Write Your Next Book, One Article at a Time
Tuesday, January 27th, 2009“Small is the New Big,” by Seth Godin, started out as a collection of blog articles. “Being Digital” by Nicholas Negroponte started out as a collection of articles that he wrote for Wired magazine over a few years. Did they know that these articles were going to become books one day? I’m not sure. But it hardly matters.
Books are hard for one person to write, as I’ve discovered over the past several months. As I have advised every budding author I’ve met, you can’t write a book in a vacuum. It will never get done. It’s nearly impossible to maintain the degree of motivation and discipline necessary to finish the whole thing. And even if you do, you’ll most likely end up with something you can’t sell. You’re just putting too many eggs into one basket with this approach. Thomas Edison learned this lesson the hard way when he invented his automatic vote-counting machine. (He found out that politicians didn’t want accurate vote counting. Isn’t that a shock?)
They say you can eat an elephant if you do it one small bite at a time. Writing is no exception to this. But here’s the advantage to writing articles first: you can find out what the response is to each article. You can put each article out there, and see what people come back with. But more importantly, each article you complete is a finished product.
You’re not putting a whole lot of skin in the game by publishing an article. You may think that your idea is the best thing since sliced bread, and you may be surprised to discover that the rest of the world doesn’t agree. This is an easy lesson to learn with an article. Writing a book, on the other hand, only to discover that you’ve written something no one wants to read, makes for a difficult pill to swallow.

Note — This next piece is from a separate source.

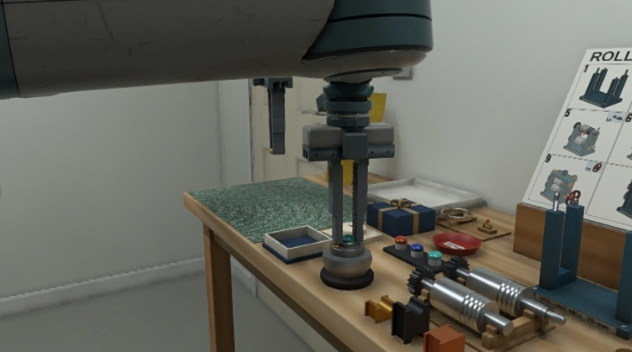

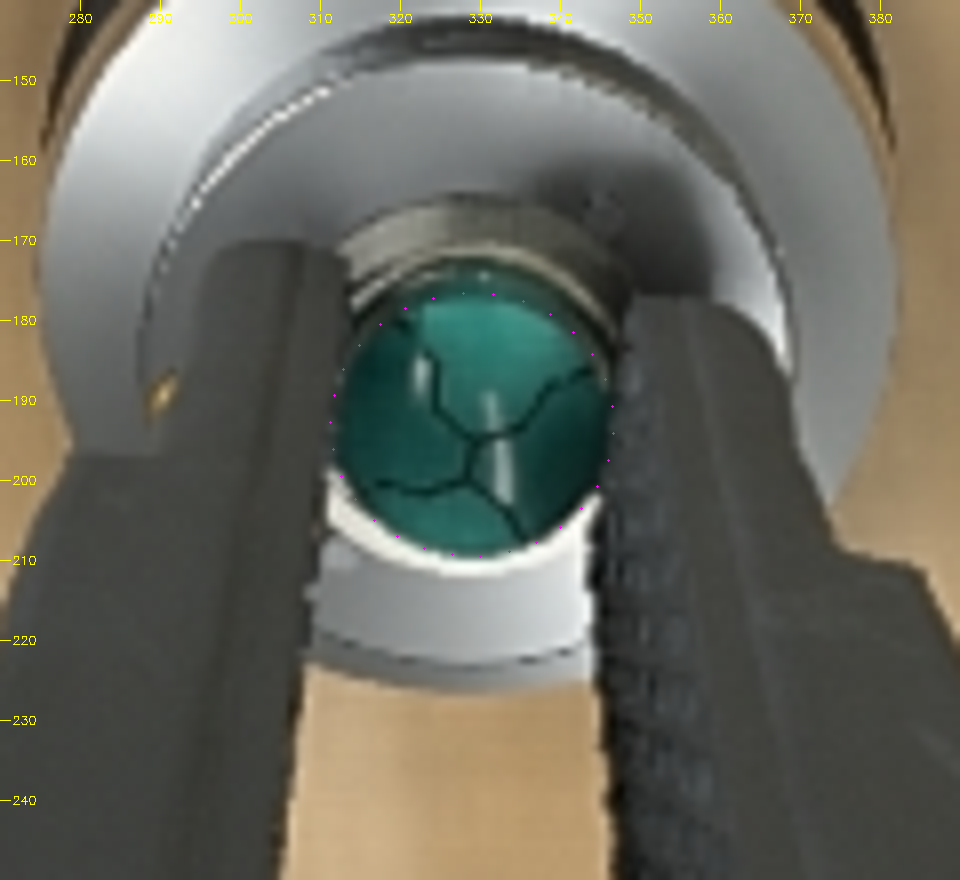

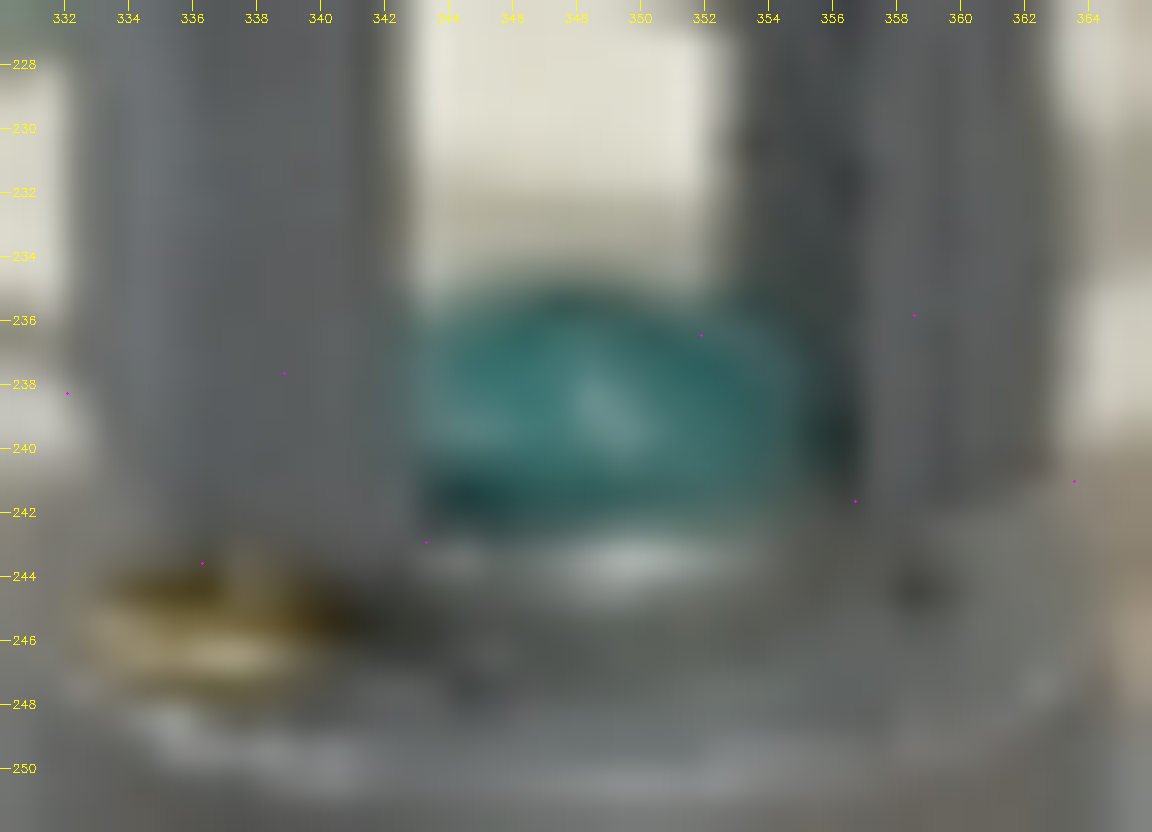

Finally, articles are easy to organize. Books are complicated. Writing one article at a time takes the sweat out of compiling materials. It gives you a higher degree of freedom, since you don’t have to worry about how the puzzle pieces will fit together. When you’ve finally generated enough quantity of material to compile into a book, you can just throw away the unwanted pieces.
The moral of the story: if you’re thinking of writing a book, but don’t know where to start, start by writing some articles.